Examining a Business Failure
In February 1983 General Motors Corporation and Toyota Motor Company of Japan announced a joint venture in Fremont California. They would use a plant formerly owned by GM and produce a compact car comprised of a Japanese engine and transmission with a U.S style body. The venture would produce 12,000 new jobs in the U.S, 3,000 in the production process, and 9,000 in supplier and related industries (F, 1983).   The joint venture was the New United Motors Manufacturing Inc. NUMMI, it would help GM managers get familiar with Toyotas’ approach to lean manufacturing, and Toyota would learn how US automakers handled human resources, the United Auto Workers (UAW), legal issues, regulatory, and compliance requirements, government relations, and other issues (Chappel, 2009).   The venture was successful for many years and the NUMMI plant became the model plant for other GM plants across the country. In 2010 the NUMMI plant was closed and 4,700 employees were left unemployed. This paper will explain how specific organizational behavior theories could have predicted or explained the ultimate failure of the NUMMI plant and compare and contrast how the leadership, management, and organizational structures contributed to the plants failure.

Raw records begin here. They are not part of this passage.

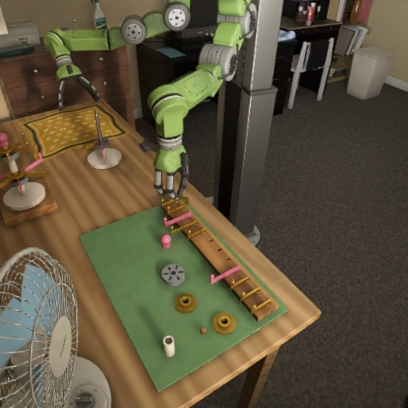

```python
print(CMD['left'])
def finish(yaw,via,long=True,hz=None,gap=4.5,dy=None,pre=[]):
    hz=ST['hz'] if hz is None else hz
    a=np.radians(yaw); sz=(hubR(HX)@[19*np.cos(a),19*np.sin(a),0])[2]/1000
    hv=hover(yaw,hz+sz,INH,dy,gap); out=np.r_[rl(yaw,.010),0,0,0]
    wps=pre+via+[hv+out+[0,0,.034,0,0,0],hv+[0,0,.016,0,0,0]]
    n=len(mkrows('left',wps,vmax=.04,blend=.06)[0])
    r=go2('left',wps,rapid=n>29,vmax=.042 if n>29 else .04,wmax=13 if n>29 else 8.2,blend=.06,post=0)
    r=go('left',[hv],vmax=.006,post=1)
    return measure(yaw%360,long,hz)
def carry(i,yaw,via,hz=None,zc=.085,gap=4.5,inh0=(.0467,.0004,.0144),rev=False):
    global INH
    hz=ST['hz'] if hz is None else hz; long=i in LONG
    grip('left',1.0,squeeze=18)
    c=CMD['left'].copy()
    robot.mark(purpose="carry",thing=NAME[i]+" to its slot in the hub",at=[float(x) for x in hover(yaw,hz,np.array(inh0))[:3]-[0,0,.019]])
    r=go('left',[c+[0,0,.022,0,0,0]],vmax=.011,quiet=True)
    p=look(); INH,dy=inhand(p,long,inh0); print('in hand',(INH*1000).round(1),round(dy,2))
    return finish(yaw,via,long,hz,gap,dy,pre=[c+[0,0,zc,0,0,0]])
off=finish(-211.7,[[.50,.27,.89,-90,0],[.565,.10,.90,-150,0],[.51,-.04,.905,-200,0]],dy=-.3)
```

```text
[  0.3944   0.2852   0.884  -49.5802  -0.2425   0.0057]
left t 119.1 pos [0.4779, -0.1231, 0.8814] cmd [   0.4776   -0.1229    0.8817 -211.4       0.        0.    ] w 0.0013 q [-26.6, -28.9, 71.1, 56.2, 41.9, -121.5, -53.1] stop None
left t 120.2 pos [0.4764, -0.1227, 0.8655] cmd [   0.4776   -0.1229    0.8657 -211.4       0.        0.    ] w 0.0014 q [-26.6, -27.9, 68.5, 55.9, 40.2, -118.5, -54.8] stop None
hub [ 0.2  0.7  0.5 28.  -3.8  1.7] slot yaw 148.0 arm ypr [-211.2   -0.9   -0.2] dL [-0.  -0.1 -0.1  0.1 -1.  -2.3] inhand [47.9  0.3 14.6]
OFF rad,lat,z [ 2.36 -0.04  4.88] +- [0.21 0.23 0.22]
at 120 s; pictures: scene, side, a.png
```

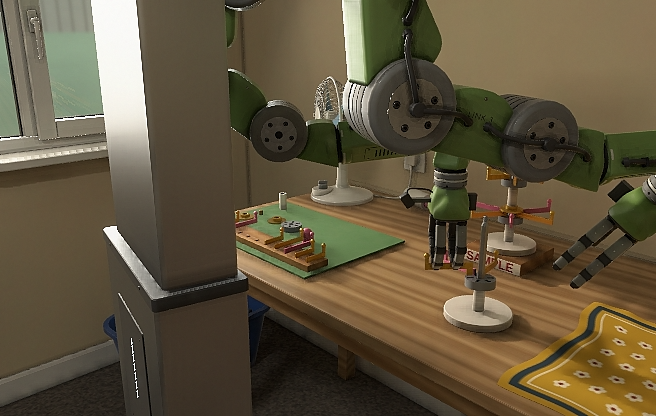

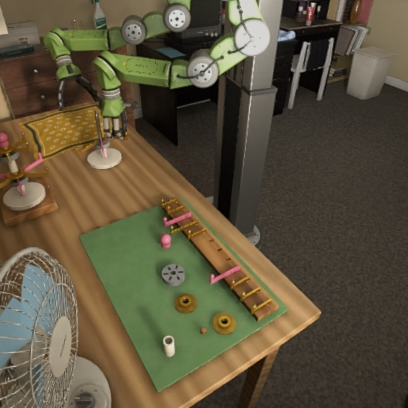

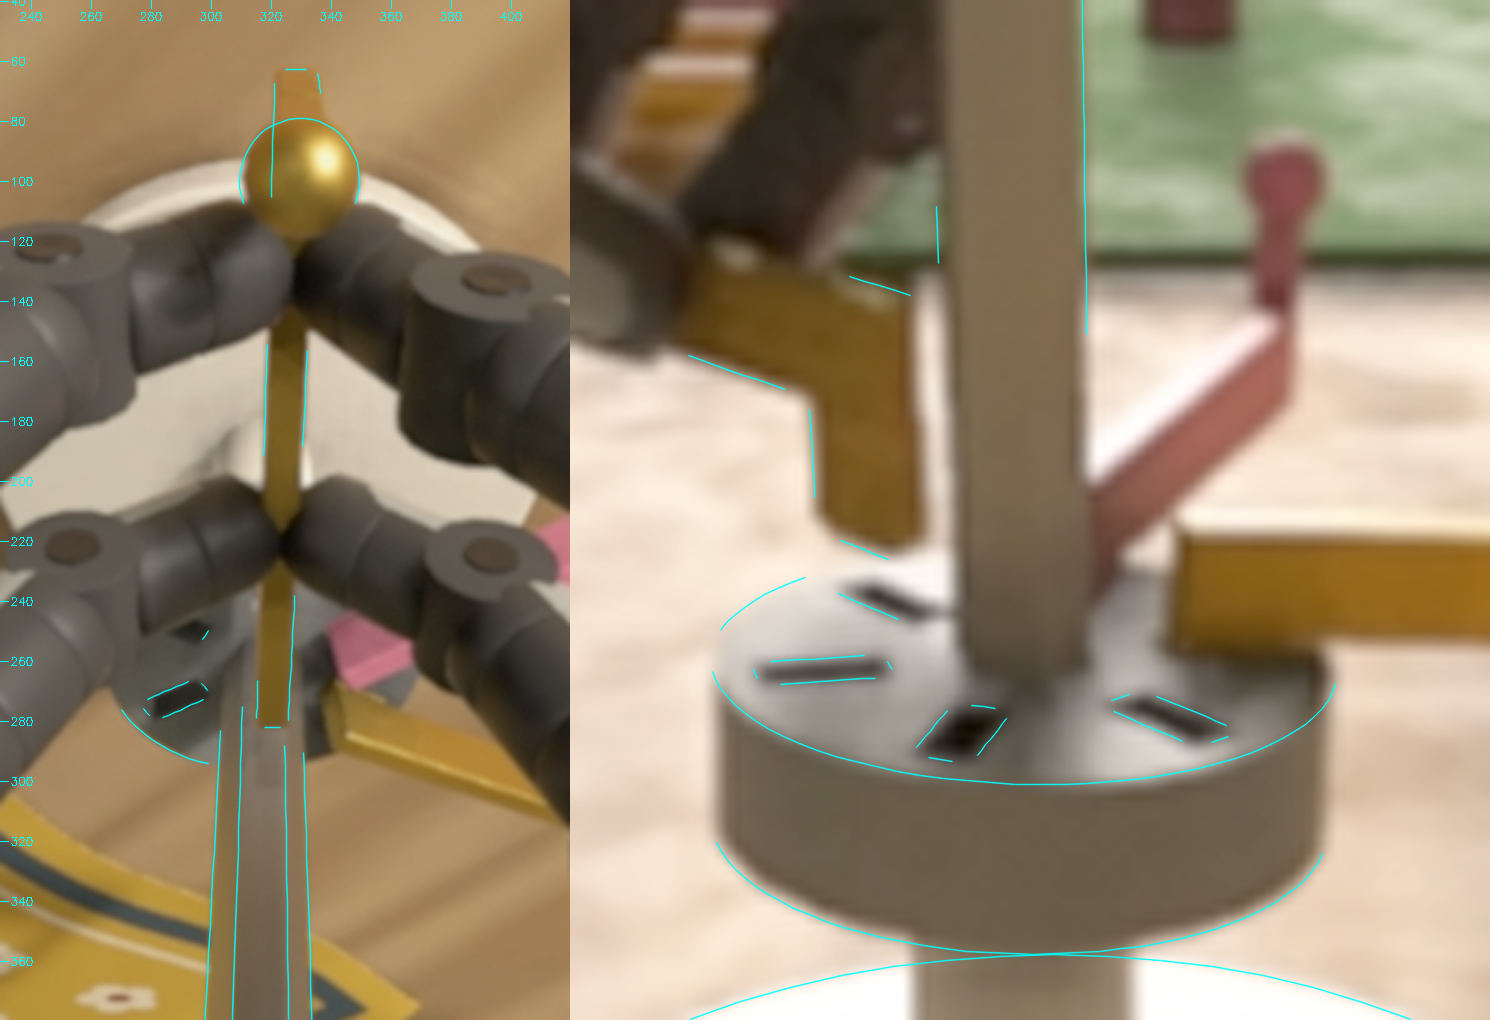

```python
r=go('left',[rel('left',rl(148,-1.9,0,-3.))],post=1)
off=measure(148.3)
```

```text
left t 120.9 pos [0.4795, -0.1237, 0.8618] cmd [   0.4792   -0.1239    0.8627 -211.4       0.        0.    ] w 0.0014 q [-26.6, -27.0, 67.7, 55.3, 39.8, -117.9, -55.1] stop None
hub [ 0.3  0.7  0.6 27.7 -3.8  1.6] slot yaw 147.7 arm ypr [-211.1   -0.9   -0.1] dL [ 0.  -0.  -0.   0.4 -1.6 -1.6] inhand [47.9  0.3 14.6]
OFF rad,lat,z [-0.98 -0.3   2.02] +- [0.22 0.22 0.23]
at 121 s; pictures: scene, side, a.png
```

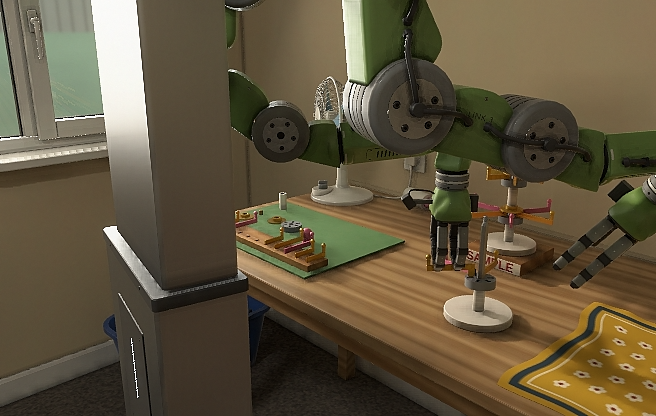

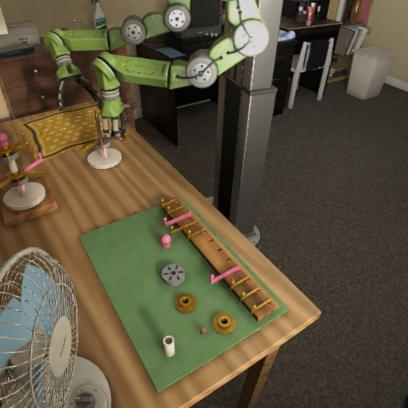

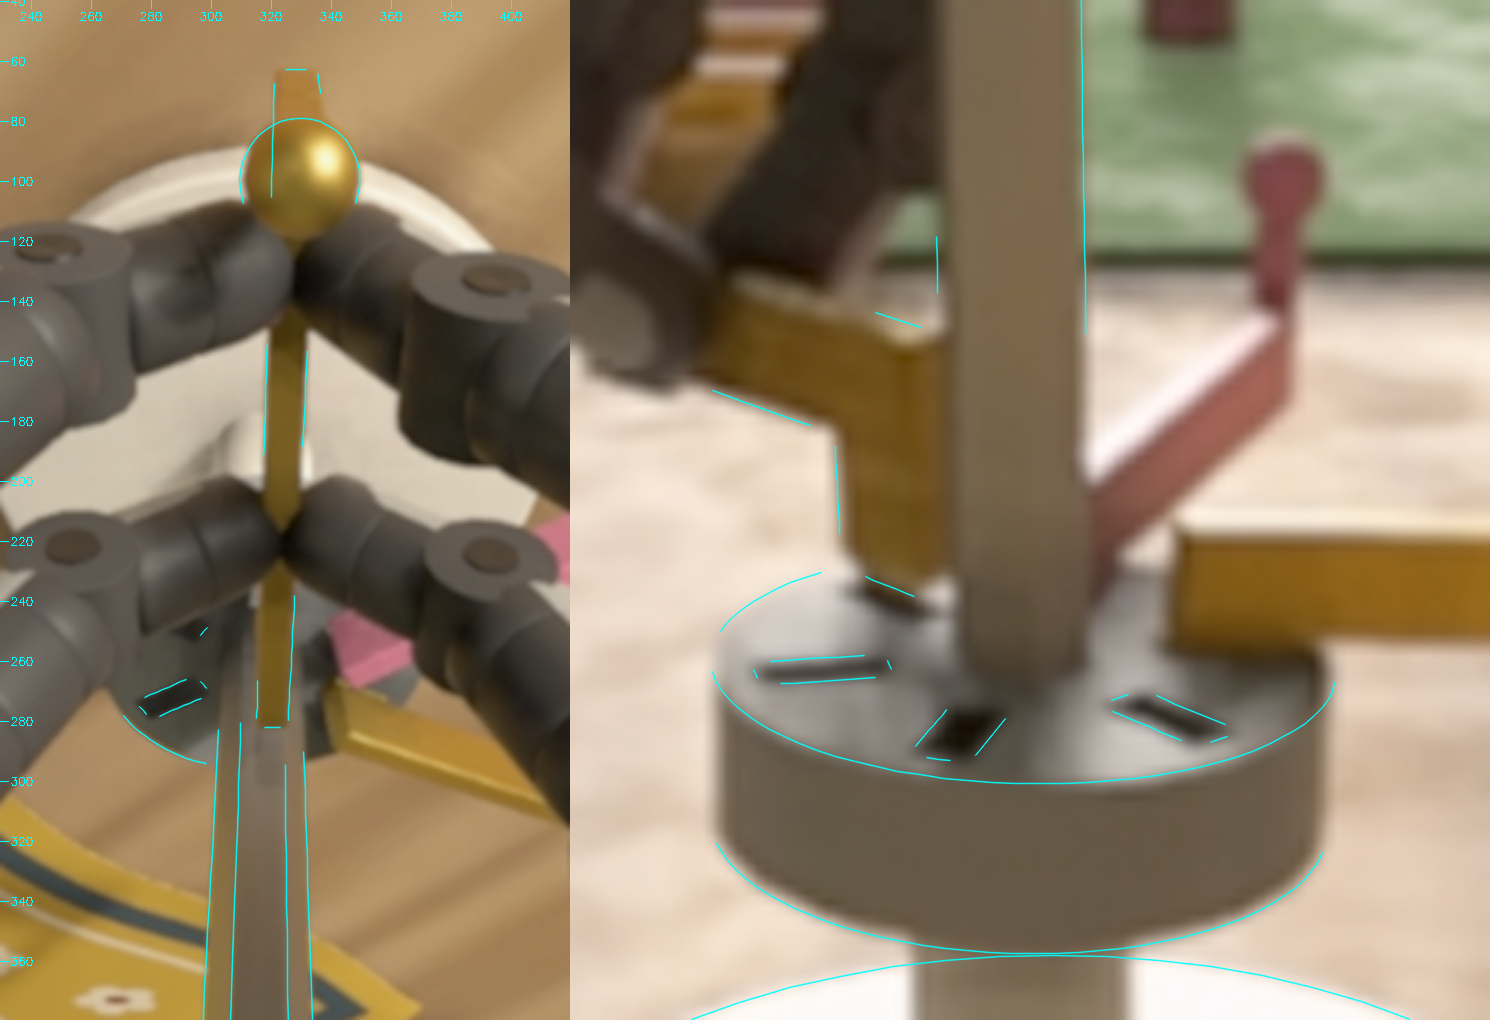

Organizational behavior is a field of study that investigates the impact that individuals, groups, and structure have on behavior within an organization (Stephen P. Robbins). When the NUMMI plant was opened in 1983, General Motors sent a group of managers to Japan to learn the work culture of the Japanese in Toyota city. The managers were shocked to see how efficient the Toyota plants were run because it was completely different from how the plants were run in the USA. The General Motor plants concentrated on quantity over quality and Toyota concentrated on quality over quantity. In the GM plants, the assembly line never stopped, and in the Toyota plants, the assembly line would stop to fix an issue as simple as...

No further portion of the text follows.